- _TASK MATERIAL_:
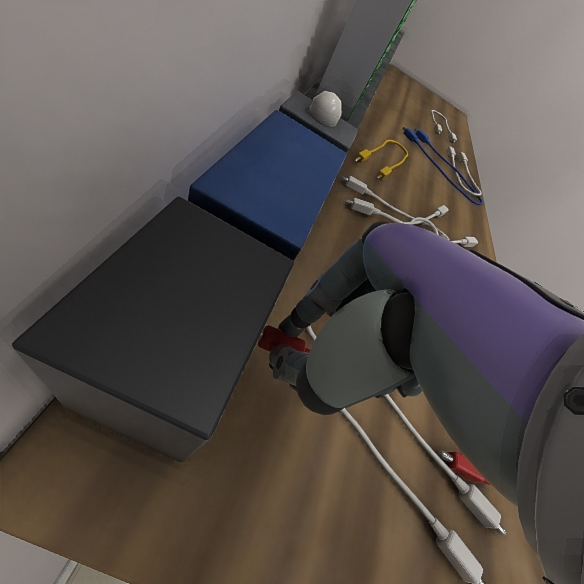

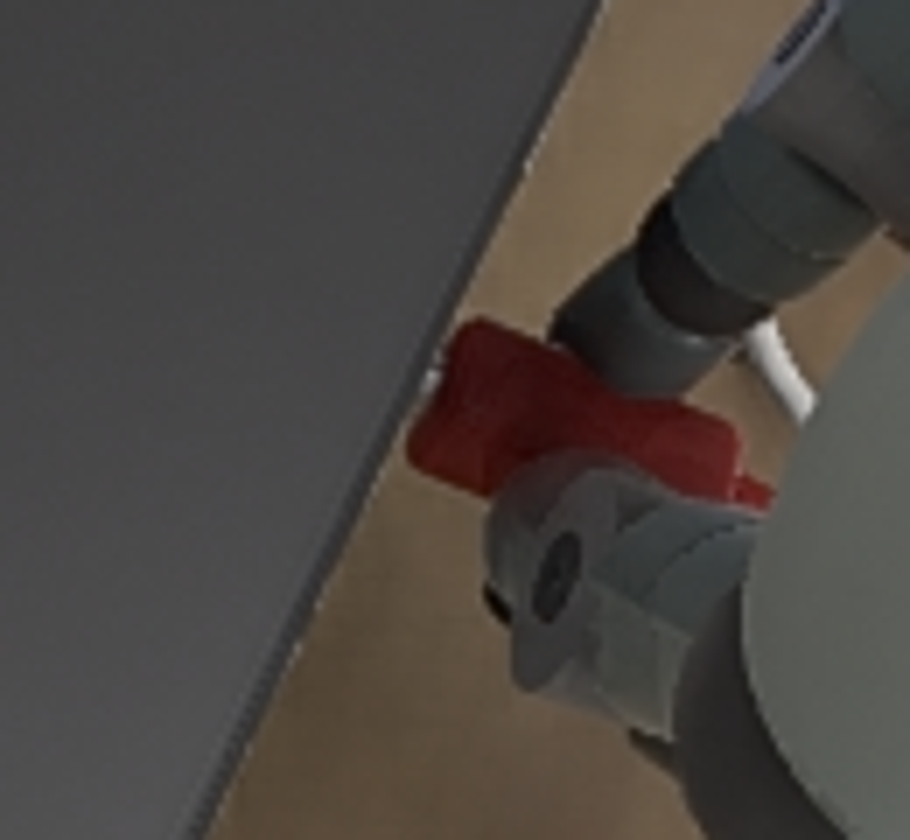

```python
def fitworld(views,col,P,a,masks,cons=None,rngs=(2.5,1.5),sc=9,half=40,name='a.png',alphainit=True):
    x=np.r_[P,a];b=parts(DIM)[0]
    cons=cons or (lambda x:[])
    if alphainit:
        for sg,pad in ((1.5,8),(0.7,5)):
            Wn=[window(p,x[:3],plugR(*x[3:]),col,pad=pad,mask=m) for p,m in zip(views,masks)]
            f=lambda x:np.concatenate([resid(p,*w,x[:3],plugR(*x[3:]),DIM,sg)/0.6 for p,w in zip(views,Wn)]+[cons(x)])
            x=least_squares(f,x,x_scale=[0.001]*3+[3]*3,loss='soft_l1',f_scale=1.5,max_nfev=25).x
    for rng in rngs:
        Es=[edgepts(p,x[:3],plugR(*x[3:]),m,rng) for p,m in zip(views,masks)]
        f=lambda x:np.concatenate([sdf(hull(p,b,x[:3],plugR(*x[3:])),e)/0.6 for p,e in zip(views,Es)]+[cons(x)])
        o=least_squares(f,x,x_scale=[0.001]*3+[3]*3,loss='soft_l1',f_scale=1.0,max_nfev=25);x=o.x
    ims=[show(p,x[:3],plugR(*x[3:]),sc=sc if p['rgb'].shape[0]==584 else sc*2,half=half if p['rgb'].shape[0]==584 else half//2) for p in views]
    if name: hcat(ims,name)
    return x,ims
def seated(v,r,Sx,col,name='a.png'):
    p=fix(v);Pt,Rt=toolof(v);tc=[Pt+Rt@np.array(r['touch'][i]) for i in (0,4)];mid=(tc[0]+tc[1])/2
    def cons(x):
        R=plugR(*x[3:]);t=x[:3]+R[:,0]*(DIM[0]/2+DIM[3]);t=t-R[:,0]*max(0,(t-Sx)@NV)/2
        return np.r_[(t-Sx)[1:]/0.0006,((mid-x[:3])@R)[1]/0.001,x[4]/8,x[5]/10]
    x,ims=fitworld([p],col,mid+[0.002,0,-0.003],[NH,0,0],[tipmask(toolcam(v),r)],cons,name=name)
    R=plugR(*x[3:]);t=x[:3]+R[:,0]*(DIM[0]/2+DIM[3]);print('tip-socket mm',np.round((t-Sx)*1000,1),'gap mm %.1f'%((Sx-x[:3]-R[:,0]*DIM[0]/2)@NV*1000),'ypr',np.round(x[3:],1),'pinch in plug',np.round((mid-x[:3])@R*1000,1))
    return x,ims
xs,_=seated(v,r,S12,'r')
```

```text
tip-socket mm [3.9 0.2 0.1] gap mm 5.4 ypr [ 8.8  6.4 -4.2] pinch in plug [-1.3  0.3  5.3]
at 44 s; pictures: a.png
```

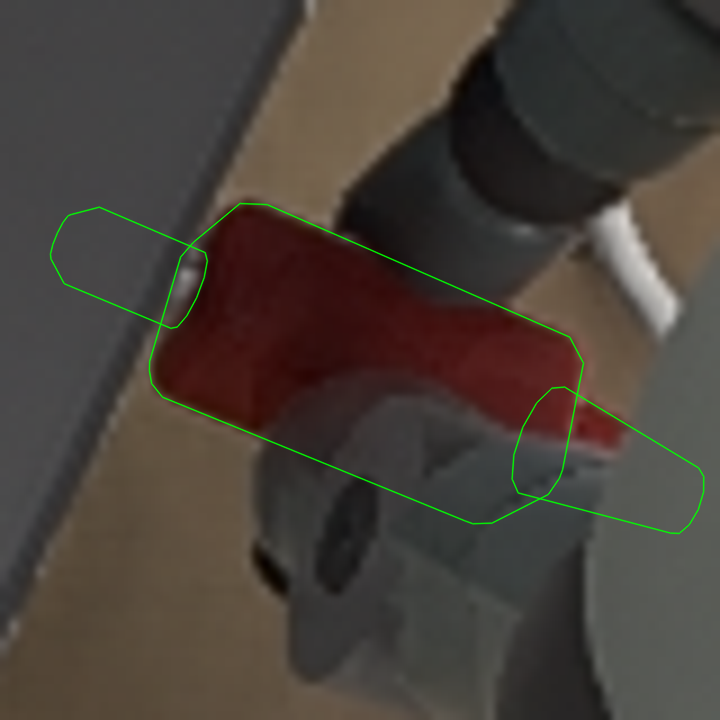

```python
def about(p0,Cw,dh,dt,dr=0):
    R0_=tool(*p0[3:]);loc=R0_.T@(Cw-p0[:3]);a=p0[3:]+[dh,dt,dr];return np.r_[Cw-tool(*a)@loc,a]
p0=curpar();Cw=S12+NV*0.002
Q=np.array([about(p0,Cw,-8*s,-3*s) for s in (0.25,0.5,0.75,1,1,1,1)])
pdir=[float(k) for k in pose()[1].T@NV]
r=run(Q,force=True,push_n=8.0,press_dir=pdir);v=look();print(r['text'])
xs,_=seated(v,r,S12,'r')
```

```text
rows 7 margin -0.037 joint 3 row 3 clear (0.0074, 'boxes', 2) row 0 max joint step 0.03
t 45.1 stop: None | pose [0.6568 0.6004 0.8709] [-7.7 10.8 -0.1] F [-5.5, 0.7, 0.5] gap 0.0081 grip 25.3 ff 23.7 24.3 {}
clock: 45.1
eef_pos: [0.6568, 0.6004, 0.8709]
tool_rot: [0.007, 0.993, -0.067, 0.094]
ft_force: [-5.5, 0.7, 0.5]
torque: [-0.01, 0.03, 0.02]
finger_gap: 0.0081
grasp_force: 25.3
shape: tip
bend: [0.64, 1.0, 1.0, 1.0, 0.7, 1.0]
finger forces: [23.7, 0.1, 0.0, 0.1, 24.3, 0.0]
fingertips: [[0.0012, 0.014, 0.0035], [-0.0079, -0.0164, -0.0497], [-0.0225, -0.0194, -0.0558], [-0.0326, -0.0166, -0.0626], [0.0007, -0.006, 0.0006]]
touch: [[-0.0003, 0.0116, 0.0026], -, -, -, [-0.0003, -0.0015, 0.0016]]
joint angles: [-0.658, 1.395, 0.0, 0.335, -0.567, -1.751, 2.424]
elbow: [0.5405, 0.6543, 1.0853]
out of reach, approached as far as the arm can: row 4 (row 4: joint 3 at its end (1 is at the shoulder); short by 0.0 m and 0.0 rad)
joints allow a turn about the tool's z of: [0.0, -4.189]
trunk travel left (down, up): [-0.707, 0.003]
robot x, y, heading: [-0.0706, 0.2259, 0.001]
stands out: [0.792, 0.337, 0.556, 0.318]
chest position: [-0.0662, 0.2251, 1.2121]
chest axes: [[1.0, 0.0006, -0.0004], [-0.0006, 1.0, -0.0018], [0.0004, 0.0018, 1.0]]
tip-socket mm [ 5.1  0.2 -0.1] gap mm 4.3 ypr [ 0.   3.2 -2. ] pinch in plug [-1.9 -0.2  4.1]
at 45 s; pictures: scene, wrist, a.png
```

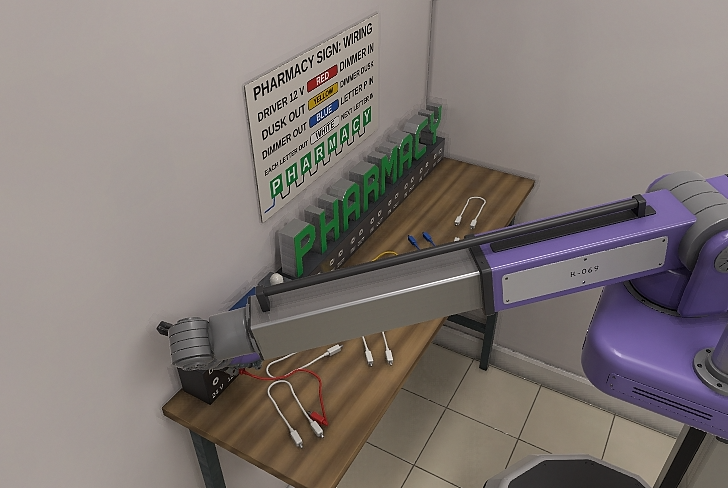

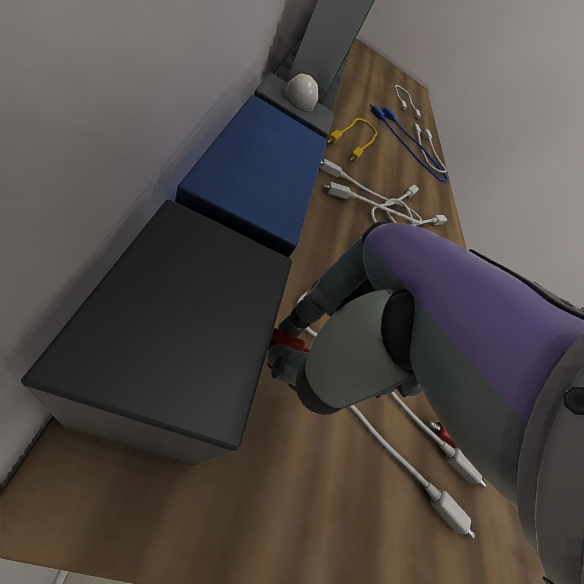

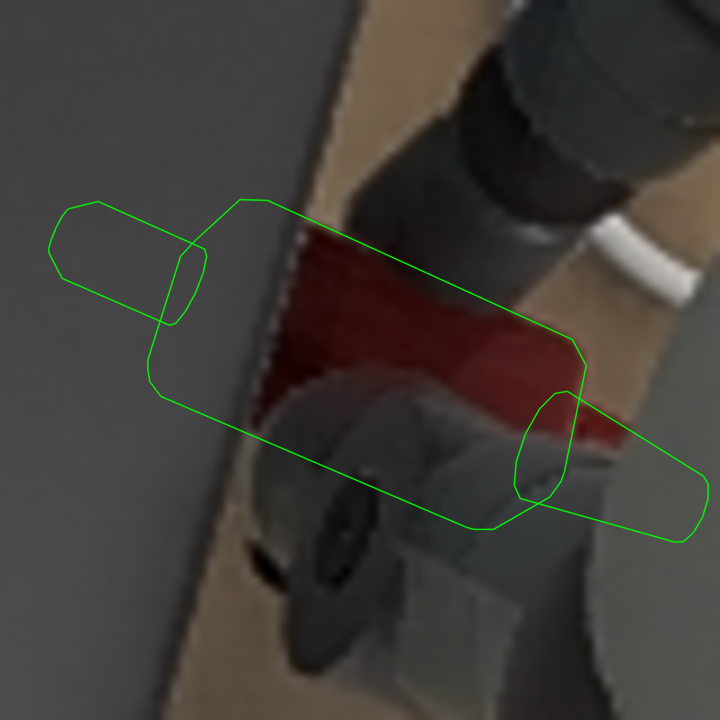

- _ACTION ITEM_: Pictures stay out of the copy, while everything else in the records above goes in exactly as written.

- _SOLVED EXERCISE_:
```python
def fitworld(views,col,P,a,masks,cons=None,rngs=(2.5,1.5),sc=9,half=40,name='a.png',alphainit=True):
    x=np.r_[P,a];b=parts(DIM)[0]
    cons=cons or (lambda x:[])
    if alphainit:
        for sg,pad in ((1.5,8),(0.7,5)):
            Wn=[window(p,x[:3],plugR(*x[3:]),col,pad=pad,mask=m) for p,m in zip(views,masks)]
            f=lambda x:np.concatenate([resid(p,*w,x[:3],plugR(*x[3:]),DIM,sg)/0.6 for p,w in zip(views,Wn)]+[cons(x)])
            x=least_squares(f,x,x_scale=[0.001]*3+[3]*3,loss='soft_l1',f_scale=1.5,max_nfev=25).x
    for rng in rngs:
        Es=[edgepts(p,x[:3],plugR(*x[3:]),m,rng) for p,m in zip(views,masks)]
        f=lambda x:np.concatenate([sdf(hull(p,b,x[:3],plugR(*x[3:])),e)/0.6 for p,e in zip(views,Es)]+[cons(x)])
        o=least_squares(f,x,x_scale=[0.001]*3+[3]*3,loss='soft_l1',f_scale=1.0,max_nfev=25);x=o.x
    ims=[show(p,x[:3],plugR(*x[3:]),sc=sc if p['rgb'].shape[0]==584 else sc*2,half=half if p['rgb'].shape[0]==584 else half//2) for p in views]
    if name: hcat(ims,name)
    return x,ims
def seated(v,r,Sx,col,name='a.png'):
    p=fix(v);Pt,Rt=toolof(v);tc=[Pt+Rt@np.array(r['touch'][i]) for i in (0,4)];mid=(tc[0]+tc[1])/2
    def cons(x):
        R=plugR(*x[3:]);t=x[:3]+R[:,0]*(DIM[0]/2+DIM[3]);t=t-R[:,0]*max(0,(t-Sx)@NV)/2
        return np.r_[(t-Sx)[1:]/0.0006,((mid-x[:3])@R)[1]/0.001,x[4]/8,x[5]/10]
    x,ims=fitworld([p],col,mid+[0.002,0,-0.003],[NH,0,0],[tipmask(toolcam(v),r)],cons,name=name)
    R=plugR(*x[3:]);t=x[:3]+R[:,0]*(DIM[0]/2+DIM[3]);print('tip-socket mm',np.round((t-Sx)*1000,1),'gap mm %.1f'%((Sx-x[:3]-R[:,0]*DIM[0]/2)@NV*1000),'ypr',np.round(x[3:],1),'pinch in plug',np.round((mid-x[:3])@R*1000,1))
    return x,ims
xs,_=seated(v,r,S12,'r')
```

```text
tip-socket mm [3.9 0.2 0.1] gap mm 5.4 ypr [ 8.8  6.4 -4.2] pinch in plug [-1.3  0.3  5.3]
at 44 s; pictures: a.png
```


```python
def about(p0,Cw,dh,dt,dr=0):
    R0_=tool(*p0[3:]);loc=R0_.T@(Cw-p0[:3]);a=p0[3:]+[dh,dt,dr];return np.r_[Cw-tool(*a)@loc,a]
p0=curpar();Cw=S12+NV*0.002
Q=np.array([about(p0,Cw,-8*s,-3*s) for s in (0.25,0.5,0.75,1,1,1,1)])
pdir=[float(k) for k in pose()[1].T@NV]
r=run(Q,force=True,push_n=8.0,press_dir=pdir);v=look();print(r['text'])
xs,_=seated(v,r,S12,'r')
```

```text
rows 7 margin -0.037 joint 3 row 3 clear (0.0074, 'boxes', 2) row 0 max joint step 0.03
t 45.1 stop: None | pose [0.6568 0.6004 0.8709] [-7.7 10.8 -0.1] F [-5.5, 0.7, 0.5] gap 0.0081 grip 25.3 ff 23.7 24.3 {}
clock: 45.1
eef_pos: [0.6568, 0.6004, 0.8709]
tool_rot: [0.007, 0.993, -0.067, 0.094]
ft_force: [-5.5, 0.7, 0.5]
torque: [-0.01, 0.03, 0.02]
finger_gap: 0.0081
grasp_force: 25.3
shape: tip
bend: [0.64, 1.0, 1.0, 1.0, 0.7, 1.0]
finger forces: [23.7, 0.1, 0.0, 0.1, 24.3, 0.0]
fingertips: [[0.0012, 0.014, 0.0035], [-0.0079, -0.0164, -0.0497], [-0.0225, -0.0194, -0.0558], [-0.0326, -0.0166, -0.0626], [0.0007, -0.006, 0.0006]]
touch: [[-0.0003, 0.0116, 0.0026], -, -, -, [-0.0003, -0.0015, 0.0016]]
joint angles: [-0.658, 1.395, 0.0, 0.335, -0.567, -1.751, 2.424]
elbow: [0.5405, 0.6543, 1.0853]
out of reach, approached as far as the arm can: row 4 (row 4: joint 3 at its end (1 is at the shoulder); short by 0.0 m and 0.0 rad)
joints allow a turn about the tool's z of: [0.0, -4.189]
trunk travel left (down, up): [-0.707, 0.003]
robot x, y, heading: [-0.0706, 0.2259, 0.001]
stands out: [0.792, 0.337, 0.556, 0.318]
chest position: [-0.0662, 0.2251, 1.2121]
chest axes: [[1.0, 0.0006, -0.0004], [-0.0006, 1.0, -0.0018], [0.0004, 0.0018, 1.0]]
tip-socket mm [ 5.1  0.2 -0.1] gap mm 4.3 ypr [ 0.   3.2 -2. ] pinch in plug [-1.9 -0.2  4.1]
at 45 s; pictures: scene, wrist, a.png
```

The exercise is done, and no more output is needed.